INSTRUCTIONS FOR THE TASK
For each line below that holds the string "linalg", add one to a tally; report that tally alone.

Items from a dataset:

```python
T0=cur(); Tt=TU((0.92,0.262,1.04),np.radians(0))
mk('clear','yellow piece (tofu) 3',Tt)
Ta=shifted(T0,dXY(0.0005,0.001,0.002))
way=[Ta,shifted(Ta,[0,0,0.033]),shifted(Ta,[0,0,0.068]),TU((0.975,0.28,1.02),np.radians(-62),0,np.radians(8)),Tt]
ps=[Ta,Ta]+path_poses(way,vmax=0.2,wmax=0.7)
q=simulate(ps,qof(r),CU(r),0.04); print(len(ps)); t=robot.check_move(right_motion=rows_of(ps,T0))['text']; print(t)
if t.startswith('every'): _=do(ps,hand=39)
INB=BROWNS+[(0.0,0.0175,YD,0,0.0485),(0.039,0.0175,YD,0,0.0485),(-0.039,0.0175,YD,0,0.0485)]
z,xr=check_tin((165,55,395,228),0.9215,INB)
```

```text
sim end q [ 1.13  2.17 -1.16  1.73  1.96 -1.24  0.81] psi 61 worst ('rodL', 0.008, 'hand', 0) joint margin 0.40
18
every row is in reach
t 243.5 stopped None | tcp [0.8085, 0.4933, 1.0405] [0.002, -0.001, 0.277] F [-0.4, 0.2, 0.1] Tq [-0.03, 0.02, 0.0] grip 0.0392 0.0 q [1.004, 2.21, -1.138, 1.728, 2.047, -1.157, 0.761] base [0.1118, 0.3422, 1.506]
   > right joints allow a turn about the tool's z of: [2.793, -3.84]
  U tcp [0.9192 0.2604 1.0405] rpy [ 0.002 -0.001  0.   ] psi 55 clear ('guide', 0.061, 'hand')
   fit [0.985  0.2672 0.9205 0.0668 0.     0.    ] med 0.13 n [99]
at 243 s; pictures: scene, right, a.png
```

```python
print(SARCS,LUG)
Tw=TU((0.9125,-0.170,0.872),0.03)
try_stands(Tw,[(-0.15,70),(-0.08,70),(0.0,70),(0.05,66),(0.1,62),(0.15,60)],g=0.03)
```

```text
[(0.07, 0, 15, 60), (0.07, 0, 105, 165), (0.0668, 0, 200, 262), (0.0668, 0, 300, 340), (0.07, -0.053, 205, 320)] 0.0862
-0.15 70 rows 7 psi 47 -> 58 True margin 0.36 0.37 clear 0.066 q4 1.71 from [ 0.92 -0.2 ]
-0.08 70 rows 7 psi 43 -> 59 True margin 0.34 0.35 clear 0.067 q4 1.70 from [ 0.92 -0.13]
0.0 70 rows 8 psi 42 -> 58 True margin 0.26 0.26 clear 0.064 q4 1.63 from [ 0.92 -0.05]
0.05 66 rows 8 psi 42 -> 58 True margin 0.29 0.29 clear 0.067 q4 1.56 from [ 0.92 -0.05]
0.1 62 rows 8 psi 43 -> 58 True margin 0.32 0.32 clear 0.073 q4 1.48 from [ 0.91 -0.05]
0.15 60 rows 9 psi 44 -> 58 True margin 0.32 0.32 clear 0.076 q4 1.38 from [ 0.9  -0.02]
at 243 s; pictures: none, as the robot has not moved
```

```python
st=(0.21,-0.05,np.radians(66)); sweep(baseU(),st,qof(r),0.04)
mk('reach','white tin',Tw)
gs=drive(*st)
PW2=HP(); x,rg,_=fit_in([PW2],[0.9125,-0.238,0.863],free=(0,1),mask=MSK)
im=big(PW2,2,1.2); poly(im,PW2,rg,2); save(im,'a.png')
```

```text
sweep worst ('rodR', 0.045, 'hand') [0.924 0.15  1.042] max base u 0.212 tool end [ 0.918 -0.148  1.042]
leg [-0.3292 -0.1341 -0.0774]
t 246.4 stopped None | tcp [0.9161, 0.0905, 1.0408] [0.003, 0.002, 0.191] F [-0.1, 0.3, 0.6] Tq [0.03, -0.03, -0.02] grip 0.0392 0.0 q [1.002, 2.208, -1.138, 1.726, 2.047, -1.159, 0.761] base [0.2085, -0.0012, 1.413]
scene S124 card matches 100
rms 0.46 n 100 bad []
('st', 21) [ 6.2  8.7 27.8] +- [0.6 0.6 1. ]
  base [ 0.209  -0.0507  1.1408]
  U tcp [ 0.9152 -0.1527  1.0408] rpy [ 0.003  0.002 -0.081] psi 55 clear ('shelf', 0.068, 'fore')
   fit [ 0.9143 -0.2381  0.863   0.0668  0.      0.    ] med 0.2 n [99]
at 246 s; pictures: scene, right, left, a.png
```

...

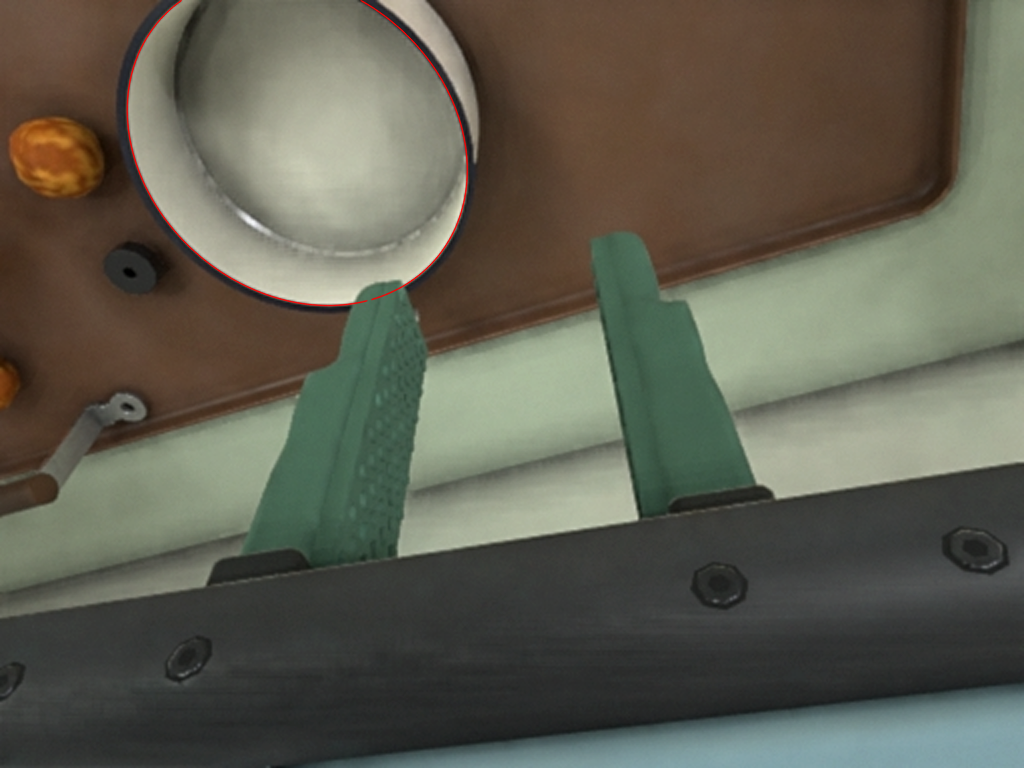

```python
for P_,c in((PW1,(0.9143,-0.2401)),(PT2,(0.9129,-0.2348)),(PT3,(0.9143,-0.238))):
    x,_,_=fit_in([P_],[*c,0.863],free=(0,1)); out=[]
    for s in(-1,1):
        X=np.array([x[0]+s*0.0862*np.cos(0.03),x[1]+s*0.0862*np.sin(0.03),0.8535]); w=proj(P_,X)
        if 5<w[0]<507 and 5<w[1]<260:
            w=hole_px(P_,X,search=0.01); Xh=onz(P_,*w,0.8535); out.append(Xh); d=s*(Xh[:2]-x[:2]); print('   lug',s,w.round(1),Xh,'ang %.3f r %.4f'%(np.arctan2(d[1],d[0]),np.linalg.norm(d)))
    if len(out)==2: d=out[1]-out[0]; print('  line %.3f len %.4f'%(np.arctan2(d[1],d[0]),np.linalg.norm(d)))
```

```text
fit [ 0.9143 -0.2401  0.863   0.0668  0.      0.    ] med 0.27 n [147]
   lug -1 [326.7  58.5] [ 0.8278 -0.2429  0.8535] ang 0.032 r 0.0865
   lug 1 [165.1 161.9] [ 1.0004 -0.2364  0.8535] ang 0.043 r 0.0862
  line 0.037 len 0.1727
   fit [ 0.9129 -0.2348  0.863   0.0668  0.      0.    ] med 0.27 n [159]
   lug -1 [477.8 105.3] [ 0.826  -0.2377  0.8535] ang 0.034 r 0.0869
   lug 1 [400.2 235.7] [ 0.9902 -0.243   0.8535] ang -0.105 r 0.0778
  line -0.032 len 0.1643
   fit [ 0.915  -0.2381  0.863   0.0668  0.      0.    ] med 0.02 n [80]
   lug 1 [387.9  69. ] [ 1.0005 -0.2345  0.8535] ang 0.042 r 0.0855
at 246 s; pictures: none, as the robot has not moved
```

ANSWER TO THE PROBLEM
2